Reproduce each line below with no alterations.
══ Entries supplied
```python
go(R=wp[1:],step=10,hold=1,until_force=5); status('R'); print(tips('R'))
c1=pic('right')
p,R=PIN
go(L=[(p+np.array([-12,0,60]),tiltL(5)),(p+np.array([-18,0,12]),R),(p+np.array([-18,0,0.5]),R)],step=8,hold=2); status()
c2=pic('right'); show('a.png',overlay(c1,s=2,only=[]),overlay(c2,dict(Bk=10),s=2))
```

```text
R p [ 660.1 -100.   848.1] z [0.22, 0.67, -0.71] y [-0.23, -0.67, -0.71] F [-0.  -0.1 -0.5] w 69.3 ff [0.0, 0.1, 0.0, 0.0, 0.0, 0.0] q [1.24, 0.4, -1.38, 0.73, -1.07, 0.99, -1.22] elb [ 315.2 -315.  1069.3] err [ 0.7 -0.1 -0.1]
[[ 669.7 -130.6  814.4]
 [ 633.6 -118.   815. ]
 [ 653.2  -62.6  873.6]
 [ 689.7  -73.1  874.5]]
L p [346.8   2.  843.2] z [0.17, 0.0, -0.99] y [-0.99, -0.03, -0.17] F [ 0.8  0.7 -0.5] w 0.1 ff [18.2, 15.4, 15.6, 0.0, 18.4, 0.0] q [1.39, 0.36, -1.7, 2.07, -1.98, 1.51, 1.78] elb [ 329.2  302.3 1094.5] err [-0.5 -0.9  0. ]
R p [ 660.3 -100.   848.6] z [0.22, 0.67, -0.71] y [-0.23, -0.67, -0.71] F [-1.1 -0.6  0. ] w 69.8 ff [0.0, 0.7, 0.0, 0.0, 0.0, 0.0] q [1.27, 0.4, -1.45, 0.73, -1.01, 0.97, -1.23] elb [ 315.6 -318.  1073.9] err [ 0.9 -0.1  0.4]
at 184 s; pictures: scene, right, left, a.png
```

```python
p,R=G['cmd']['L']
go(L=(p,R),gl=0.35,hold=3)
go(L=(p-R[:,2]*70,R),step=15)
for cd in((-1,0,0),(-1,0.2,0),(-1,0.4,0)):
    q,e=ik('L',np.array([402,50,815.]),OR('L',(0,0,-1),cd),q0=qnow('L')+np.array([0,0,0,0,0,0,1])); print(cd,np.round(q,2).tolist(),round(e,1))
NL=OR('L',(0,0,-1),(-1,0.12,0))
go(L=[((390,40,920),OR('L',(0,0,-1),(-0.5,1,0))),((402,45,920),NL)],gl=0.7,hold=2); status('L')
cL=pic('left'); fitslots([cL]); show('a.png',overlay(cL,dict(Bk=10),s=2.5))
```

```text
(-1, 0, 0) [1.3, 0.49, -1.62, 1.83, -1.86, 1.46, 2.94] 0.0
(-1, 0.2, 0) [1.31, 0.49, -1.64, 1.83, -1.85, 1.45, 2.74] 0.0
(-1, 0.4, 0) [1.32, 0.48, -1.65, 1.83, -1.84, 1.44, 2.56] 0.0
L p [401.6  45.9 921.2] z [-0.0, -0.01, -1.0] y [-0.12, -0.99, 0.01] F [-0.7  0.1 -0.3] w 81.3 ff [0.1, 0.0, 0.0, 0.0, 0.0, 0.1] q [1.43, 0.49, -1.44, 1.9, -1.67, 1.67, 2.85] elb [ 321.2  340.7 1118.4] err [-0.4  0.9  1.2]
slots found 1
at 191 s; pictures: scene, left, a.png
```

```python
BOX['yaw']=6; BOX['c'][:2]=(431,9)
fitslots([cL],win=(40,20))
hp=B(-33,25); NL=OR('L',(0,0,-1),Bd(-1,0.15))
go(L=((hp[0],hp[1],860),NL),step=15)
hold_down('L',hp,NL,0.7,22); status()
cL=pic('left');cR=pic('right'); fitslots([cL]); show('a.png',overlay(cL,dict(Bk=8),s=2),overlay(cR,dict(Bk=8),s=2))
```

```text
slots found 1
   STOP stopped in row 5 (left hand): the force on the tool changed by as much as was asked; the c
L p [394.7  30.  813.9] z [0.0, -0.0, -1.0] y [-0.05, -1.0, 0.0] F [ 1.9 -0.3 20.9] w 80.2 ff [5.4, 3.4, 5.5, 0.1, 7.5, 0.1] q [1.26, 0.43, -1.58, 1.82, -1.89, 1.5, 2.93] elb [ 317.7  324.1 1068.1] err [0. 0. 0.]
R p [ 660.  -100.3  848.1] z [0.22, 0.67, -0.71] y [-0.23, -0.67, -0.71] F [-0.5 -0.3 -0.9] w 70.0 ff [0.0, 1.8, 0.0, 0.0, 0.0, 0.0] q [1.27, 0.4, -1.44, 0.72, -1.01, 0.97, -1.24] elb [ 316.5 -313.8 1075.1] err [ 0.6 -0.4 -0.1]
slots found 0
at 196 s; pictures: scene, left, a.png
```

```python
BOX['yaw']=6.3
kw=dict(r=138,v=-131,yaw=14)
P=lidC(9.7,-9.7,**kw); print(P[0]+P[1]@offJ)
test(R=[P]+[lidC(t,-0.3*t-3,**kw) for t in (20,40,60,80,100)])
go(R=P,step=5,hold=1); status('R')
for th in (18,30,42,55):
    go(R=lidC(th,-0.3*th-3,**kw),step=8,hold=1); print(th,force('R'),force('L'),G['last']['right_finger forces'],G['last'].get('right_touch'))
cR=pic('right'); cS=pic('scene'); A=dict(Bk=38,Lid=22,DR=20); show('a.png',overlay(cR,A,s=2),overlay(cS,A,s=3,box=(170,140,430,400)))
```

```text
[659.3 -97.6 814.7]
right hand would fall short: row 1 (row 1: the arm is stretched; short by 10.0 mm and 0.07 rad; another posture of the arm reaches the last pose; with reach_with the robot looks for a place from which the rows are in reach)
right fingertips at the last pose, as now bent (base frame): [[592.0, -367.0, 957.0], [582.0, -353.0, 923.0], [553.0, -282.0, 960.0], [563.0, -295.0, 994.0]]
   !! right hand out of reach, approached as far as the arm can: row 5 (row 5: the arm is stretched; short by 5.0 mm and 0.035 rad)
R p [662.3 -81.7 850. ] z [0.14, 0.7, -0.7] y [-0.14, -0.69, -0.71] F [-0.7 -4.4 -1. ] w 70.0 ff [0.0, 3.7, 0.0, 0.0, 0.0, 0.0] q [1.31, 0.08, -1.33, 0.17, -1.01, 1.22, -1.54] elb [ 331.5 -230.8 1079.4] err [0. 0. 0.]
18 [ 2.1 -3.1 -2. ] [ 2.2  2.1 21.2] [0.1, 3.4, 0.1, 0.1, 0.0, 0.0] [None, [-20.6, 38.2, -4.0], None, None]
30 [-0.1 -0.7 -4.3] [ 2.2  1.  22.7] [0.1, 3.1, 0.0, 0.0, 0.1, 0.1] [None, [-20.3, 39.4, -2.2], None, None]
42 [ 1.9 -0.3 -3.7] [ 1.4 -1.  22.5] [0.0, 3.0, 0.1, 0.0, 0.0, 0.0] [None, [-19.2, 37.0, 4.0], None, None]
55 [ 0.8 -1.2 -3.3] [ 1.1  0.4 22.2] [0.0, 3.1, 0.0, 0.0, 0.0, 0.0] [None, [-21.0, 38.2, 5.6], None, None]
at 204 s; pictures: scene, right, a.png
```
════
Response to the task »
```python
go(R=wp[1:],step=10,hold=1,until_force=5); status('R'); print(tips('R'))
c1=pic('right')
p,R=PIN
go(L=[(p+np.array([-12,0,60]),tiltL(5)),(p+np.array([-18,0,12]),R),(p+np.array([-18,0,0.5]),R)],step=8,hold=2); status()
c2=pic('right'); show('a.png',overlay(c1,s=2,only=[]),overlay(c2,dict(Bk=10),s=2))
```

```text
R p [ 660.1 -100.   848.1] z [0.22, 0.67, -0.71] y [-0.23, -0.67, -0.71] F [-0.  -0.1 -0.5] w 69.3 ff [0.0, 0.1, 0.0, 0.0, 0.0, 0.0] q [1.24, 0.4, -1.38, 0.73, -1.07, 0.99, -1.22] elb [ 315.2 -315.  1069.3] err [ 0.7 -0.1 -0.1]
[[ 669.7 -130.6  814.4]
 [ 633.6 -118.   815. ]
 [ 653.2  -62.6  873.6]
 [ 689.7  -73.1  874.5]]
L p [346.8   2.  843.2] z [0.17, 0.0, -0.99] y [-0.99, -0.03, -0.17] F [ 0.8  0.7 -0.5] w 0.1 ff [18.2, 15.4, 15.6, 0.0, 18.4, 0.0] q [1.39, 0.36, -1.7, 2.07, -1.98, 1.51, 1.78] elb [ 329.2  302.3 1094.5] err [-0.5 -0.9  0. ]
R p [ 660.3 -100.   848.6] z [0.22, 0.67, -0.71] y [-0.23, -0.67, -0.71] F [-1.1 -0.6  0. ] w 69.8 ff [0.0, 0.7, 0.0, 0.0, 0.0, 0.0] q [1.27, 0.4, -1.45, 0.73, -1.01, 0.97, -1.23] elb [ 315.6 -318.  1073.9] err [ 0.9 -0.1  0.4]
at 184 s; pictures: scene, right, left, a.png
```

```python
p,R=G['cmd']['L']
go(L=(p,R),gl=0.35,hold=3)
go(L=(p-R[:,2]*70,R),step=15)
for cd in((-1,0,0),(-1,0.2,0),(-1,0.4,0)):
    q,e=ik('L',np.array([402,50,815.]),OR('L',(0,0,-1),cd),q0=qnow('L')+np.array([0,0,0,0,0,0,1])); print(cd,np.round(q,2).tolist(),round(e,1))
NL=OR('L',(0,0,-1),(-1,0.12,0))
go(L=[((390,40,920),OR('L',(0,0,-1),(-0.5,1,0))),((402,45,920),NL)],gl=0.7,hold=2); status('L')
cL=pic('left'); fitslots([cL]); show('a.png',overlay(cL,dict(Bk=10),s=2.5))
```

```text
(-1, 0, 0) [1.3, 0.49, -1.62, 1.83, -1.86, 1.46, 2.94] 0.0
(-1, 0.2, 0) [1.31, 0.49, -1.64, 1.83, -1.85, 1.45, 2.74] 0.0
(-1, 0.4, 0) [1.32, 0.48, -1.65, 1.83, -1.84, 1.44, 2.56] 0.0
L p [401.6  45.9 921.2] z [-0.0, -0.01, -1.0] y [-0.12, -0.99, 0.01] F [-0.7  0.1 -0.3] w 81.3 ff [0.1, 0.0, 0.0, 0.0, 0.0, 0.1] q [1.43, 0.49, -1.44, 1.9, -1.67, 1.67, 2.85] elb [ 321.2  340.7 1118.4] err [-0.4  0.9  1.2]
slots found 1
at 191 s; pictures: scene, left, a.png
```

```python
BOX['yaw']=6; BOX['c'][:2]=(431,9)
fitslots([cL],win=(40,20))
hp=B(-33,25); NL=OR('L',(0,0,-1),Bd(-1,0.15))
go(L=((hp[0],hp[1],860),NL),step=15)
hold_down('L',hp,NL,0.7,22); status()
cL=pic('left');cR=pic('right'); fitslots([cL]); show('a.png',overlay(cL,dict(Bk=8),s=2),overlay(cR,dict(Bk=8),s=2))
```

```text
slots found 1
   STOP stopped in row 5 (left hand): the force on the tool changed by as much as was asked; the c
L p [394.7  30.  813.9] z [0.0, -0.0, -1.0] y [-0.05, -1.0, 0.0] F [ 1.9 -0.3 20.9] w 80.2 ff [5.4, 3.4, 5.5, 0.1, 7.5, 0.1] q [1.26, 0.43, -1.58, 1.82, -1.89, 1.5, 2.93] elb [ 317.7  324.1 1068.1] err [0. 0. 0.]
R p [ 660.  -100.3  848.1] z [0.22, 0.67, -0.71] y [-0.23, -0.67, -0.71] F [-0.5 -0.3 -0.9] w 70.0 ff [0.0, 1.8, 0.0, 0.0, 0.0, 0.0] q [1.27, 0.4, -1.44, 0.72, -1.01, 0.97, -1.24] elb [ 316.5 -313.8 1075.1] err [ 0.6 -0.4 -0.1]
slots found 0
at 196 s; pictures: scene, left, a.png
```

```python
BOX['yaw']=6.3
kw=dict(r=138,v=-131,yaw=14)
P=lidC(9.7,-9.7,**kw); print(P[0]+P[1]@offJ)
test(R=[P]+[lidC(t,-0.3*t-3,**kw) for t in (20,40,60,80,100)])
go(R=P,step=5,hold=1); status('R')
for th in (18,30,42,55):
    go(R=lidC(th,-0.3*th-3,**kw),step=8,hold=1); print(th,force('R'),force('L'),G['last']['right_finger forces'],G['last'].get('right_touch'))
cR=pic('right'); cS=pic('scene'); A=dict(Bk=38,Lid=22,DR=20); show('a.png',overlay(cR,A,s=2),overlay(cS,A,s=3,box=(170,140,430,400)))
```

```text
[659.3 -97.6 814.7]
right hand would fall short: row 1 (row 1: the arm is stretched; short by 10.0 mm and 0.07 rad; another posture of the arm reaches the last pose; with reach_with the robot looks for a place from which the rows are in reach)
right fingertips at the last pose, as now bent (base frame): [[592.0, -367.0, 957.0], [582.0, -353.0, 923.0], [553.0, -282.0, 960.0], [563.0, -295.0, 994.0]]
   !! right hand out of reach, approached as far as the arm can: row 5 (row 5: the arm is stretched; short by 5.0 mm and 0.035 rad)
R p [662.3 -81.7 850. ] z [0.14, 0.7, -0.7] y [-0.14, -0.69, -0.71] F [-0.7 -4.4 -1. ] w 70.0 ff [0.0, 3.7, 0.0, 0.0, 0.0, 0.0] q [1.31, 0.08, -1.33, 0.17, -1.01, 1.22, -1.54] elb [ 331.5 -230.8 1079.4] err [0. 0. 0.]
18 [ 2.1 -3.1 -2. ] [ 2.2  2.1 21.2] [0.1, 3.4, 0.1, 0.1, 0.0, 0.0] [None, [-20.6, 38.2, -4.0], None, None]
30 [-0.1 -0.7 -4.3] [ 2.2  1.  22.7] [0.1, 3.1, 0.0, 0.0, 0.1, 0.1] [None, [-20.3, 39.4, -2.2], None, None]
42 [ 1.9 -0.3 -3.7] [ 1.4 -1.  22.5] [0.0, 3.0, 0.1, 0.0, 0.0, 0.0] [None, [-19.2, 37.0, 4.0], None, None]
55 [ 0.8 -1.2 -3.3] [ 1.1  0.4 22.2] [0.0, 3.1, 0.0, 0.0, 0.0, 0.0] [None, [-21.0, 38.2, 5.6], None, None]
at 204 s; pictures: scene, right, a.png
```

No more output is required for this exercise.